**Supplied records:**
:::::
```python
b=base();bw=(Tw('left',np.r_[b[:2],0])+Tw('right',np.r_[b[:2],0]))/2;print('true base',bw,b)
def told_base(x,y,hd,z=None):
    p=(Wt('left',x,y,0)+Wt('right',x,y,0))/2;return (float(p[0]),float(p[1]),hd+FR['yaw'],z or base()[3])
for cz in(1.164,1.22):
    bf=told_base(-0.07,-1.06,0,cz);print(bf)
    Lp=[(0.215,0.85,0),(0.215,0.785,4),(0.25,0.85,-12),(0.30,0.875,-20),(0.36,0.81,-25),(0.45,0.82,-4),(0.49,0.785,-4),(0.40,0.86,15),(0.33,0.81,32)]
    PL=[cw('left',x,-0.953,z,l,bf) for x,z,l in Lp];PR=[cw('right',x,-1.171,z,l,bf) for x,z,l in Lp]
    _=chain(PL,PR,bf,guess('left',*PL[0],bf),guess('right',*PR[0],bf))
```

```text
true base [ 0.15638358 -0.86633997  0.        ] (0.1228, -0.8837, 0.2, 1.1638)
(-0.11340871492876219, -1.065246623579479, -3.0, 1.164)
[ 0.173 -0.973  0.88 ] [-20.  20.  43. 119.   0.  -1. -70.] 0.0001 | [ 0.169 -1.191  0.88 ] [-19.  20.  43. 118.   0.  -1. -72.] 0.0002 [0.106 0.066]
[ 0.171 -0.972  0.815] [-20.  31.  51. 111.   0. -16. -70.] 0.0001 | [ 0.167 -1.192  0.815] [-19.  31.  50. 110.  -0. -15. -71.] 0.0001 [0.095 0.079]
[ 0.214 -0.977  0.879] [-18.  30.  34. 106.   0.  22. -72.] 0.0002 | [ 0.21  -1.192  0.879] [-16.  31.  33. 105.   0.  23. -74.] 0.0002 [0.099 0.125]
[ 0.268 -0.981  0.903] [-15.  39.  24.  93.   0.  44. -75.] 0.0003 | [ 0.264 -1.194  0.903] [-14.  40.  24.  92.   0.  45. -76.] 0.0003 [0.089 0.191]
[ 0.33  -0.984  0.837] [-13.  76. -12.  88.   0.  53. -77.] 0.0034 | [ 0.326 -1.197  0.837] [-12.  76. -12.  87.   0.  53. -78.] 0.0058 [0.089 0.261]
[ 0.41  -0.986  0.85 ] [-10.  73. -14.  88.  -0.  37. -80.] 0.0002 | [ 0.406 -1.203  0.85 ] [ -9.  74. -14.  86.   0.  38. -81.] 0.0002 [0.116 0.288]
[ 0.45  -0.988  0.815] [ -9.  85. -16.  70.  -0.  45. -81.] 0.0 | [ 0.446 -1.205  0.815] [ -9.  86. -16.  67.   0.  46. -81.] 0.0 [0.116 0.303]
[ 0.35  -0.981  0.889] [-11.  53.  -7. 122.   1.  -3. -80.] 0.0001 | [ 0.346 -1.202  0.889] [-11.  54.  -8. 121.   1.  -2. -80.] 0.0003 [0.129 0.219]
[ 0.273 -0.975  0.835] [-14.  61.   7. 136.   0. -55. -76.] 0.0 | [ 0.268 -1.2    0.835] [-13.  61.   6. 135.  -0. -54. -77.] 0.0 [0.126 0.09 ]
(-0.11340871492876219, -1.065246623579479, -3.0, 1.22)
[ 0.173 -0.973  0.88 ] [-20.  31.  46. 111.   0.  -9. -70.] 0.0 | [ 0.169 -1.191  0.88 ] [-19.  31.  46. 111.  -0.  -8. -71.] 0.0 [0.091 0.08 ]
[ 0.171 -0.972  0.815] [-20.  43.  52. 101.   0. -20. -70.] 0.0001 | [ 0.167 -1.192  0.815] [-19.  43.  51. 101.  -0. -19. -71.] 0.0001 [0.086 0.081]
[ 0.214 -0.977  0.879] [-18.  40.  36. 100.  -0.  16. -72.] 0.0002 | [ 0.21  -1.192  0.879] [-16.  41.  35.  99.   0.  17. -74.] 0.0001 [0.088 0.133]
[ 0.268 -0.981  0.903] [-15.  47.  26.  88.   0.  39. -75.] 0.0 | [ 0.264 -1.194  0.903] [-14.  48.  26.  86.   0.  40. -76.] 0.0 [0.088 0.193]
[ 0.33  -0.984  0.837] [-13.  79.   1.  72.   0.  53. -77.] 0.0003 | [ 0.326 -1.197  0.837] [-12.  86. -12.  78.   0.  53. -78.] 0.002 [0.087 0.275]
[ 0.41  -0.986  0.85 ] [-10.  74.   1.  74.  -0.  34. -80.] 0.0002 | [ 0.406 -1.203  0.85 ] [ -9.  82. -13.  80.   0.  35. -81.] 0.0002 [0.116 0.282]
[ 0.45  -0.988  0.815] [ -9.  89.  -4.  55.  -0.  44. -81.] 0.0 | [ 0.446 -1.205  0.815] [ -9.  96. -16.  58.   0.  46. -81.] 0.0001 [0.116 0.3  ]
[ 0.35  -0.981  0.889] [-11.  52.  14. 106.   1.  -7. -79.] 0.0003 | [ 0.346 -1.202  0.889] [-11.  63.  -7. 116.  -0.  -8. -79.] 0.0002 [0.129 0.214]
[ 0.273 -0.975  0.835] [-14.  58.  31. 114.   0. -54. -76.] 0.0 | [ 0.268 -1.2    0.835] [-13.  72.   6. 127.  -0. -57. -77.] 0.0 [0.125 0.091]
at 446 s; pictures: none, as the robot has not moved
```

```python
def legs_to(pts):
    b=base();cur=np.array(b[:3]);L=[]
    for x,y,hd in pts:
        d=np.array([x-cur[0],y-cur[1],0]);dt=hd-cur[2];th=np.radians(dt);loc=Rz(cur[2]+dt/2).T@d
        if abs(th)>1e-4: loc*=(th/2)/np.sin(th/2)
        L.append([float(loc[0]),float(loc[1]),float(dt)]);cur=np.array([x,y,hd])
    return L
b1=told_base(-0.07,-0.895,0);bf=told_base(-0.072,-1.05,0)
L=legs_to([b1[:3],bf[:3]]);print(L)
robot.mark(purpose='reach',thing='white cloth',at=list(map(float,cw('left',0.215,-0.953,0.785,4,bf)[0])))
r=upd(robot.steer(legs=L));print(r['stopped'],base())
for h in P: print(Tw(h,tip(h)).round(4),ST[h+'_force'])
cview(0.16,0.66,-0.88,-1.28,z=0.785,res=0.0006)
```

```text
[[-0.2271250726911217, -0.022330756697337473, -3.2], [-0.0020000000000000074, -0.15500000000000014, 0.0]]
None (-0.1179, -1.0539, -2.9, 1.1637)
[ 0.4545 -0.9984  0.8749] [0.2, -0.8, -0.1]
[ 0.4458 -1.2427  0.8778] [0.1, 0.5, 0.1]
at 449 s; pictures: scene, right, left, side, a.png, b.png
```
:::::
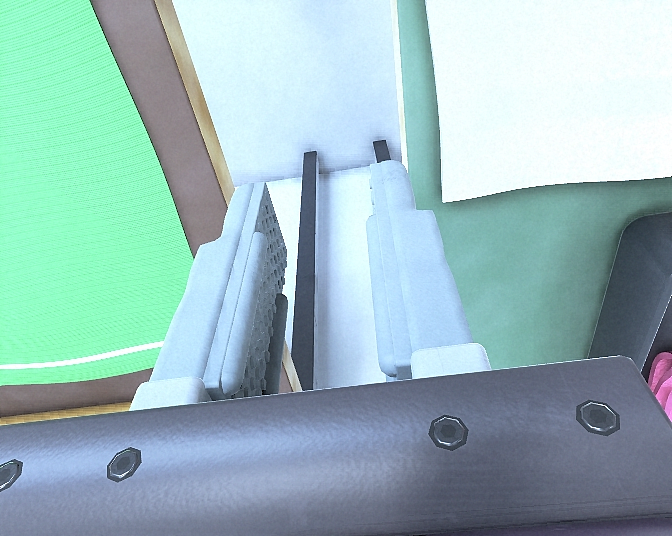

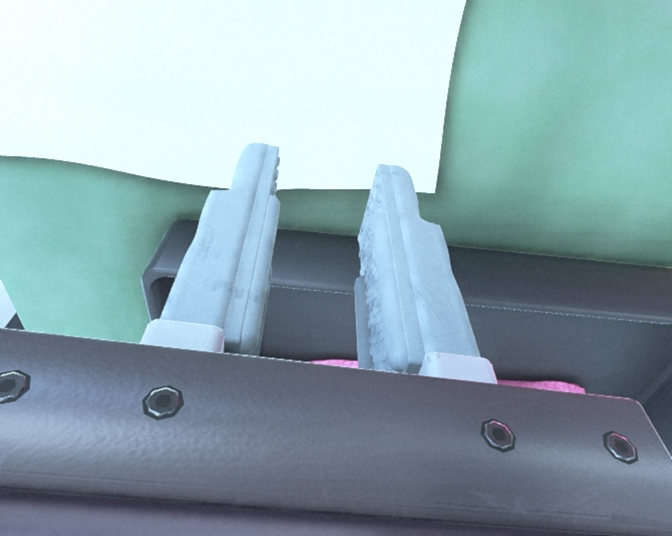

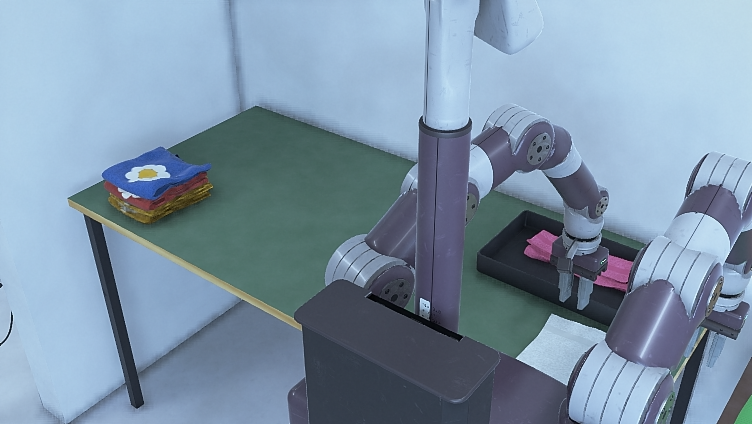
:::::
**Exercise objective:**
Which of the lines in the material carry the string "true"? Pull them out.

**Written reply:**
b=base();bw=(Tw('left',np.r_[b[:2],0])+Tw('right',np.r_[b[:2],0]))/2;print('true base',bw,b)
true base [ 0.15638358 -0.86633997  0.        ] (0.1228, -0.8837, 0.2, 1.1638)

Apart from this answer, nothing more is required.